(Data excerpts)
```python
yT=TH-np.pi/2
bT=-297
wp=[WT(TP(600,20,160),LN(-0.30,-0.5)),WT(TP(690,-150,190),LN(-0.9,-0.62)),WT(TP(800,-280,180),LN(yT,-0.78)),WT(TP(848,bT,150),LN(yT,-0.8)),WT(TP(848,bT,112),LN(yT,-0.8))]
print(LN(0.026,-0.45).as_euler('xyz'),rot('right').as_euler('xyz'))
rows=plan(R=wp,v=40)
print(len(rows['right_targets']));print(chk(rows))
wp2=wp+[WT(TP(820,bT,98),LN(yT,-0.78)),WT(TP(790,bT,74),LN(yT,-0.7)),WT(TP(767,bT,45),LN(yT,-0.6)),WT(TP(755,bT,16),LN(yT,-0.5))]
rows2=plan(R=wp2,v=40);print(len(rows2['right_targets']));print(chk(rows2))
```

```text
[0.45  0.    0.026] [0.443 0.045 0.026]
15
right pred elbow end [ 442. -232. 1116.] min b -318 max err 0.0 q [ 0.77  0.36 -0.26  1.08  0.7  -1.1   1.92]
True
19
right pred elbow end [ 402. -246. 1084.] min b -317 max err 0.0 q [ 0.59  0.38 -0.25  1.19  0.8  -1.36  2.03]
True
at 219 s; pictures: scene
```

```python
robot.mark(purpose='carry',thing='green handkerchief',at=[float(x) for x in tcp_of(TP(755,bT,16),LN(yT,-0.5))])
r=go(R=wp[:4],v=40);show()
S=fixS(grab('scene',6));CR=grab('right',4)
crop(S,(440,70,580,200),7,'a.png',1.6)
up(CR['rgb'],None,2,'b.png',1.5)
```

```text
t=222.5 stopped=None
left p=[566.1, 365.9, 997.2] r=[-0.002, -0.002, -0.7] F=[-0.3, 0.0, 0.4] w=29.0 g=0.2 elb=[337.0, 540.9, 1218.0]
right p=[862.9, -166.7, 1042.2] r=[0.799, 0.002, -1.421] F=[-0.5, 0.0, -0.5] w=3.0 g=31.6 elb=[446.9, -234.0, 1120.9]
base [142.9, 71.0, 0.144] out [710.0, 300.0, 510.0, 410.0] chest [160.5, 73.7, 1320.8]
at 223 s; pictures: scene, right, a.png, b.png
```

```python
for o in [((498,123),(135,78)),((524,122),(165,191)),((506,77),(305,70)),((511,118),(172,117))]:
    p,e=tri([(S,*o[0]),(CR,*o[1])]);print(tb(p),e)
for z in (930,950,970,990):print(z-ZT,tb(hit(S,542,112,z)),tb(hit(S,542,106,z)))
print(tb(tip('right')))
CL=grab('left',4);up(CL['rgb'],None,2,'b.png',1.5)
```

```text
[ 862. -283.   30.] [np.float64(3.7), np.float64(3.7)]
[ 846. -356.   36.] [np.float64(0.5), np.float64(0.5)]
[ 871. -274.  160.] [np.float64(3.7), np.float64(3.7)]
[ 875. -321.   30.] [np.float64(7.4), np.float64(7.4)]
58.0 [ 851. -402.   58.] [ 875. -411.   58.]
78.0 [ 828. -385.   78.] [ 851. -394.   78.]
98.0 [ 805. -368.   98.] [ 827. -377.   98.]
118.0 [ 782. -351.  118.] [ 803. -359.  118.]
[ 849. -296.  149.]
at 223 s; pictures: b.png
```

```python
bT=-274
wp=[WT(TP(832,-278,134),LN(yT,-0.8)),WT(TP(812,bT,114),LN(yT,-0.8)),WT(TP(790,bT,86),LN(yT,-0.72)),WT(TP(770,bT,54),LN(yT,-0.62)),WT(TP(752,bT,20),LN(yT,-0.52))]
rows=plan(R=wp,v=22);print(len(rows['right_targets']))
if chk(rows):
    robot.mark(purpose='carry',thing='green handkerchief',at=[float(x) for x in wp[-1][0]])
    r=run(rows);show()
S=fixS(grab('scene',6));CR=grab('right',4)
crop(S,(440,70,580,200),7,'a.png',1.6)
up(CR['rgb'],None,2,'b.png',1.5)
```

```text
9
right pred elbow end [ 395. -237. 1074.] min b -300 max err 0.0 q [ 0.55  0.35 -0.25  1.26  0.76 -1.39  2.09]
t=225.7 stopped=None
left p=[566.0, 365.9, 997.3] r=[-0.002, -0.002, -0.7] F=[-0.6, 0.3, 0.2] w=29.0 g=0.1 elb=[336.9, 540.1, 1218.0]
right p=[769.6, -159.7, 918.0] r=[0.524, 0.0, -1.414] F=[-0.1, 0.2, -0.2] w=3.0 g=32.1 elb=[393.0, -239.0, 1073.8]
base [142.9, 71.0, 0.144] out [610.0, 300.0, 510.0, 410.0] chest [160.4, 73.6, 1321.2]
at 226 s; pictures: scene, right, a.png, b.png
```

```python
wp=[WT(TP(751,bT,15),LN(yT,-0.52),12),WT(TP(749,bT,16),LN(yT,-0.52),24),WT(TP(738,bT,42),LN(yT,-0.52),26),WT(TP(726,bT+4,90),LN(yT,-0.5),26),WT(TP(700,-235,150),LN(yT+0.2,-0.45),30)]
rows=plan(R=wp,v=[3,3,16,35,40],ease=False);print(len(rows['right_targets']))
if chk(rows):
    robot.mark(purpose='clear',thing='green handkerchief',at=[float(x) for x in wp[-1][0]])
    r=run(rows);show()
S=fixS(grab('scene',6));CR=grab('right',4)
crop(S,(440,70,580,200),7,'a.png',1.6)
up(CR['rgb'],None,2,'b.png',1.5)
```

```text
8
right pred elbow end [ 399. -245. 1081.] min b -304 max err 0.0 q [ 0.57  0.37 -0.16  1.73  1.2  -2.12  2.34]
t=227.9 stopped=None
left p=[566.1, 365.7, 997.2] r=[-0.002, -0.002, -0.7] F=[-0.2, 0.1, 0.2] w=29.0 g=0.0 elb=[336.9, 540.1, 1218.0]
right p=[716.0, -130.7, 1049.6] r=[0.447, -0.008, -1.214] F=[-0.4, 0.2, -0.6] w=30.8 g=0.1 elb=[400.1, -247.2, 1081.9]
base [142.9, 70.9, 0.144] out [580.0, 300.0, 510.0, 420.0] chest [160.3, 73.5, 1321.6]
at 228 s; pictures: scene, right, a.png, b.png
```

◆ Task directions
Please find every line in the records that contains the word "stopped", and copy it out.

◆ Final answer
t=222.5 stopped=None
t=225.7 stopped=None
t=227.9 stopped=None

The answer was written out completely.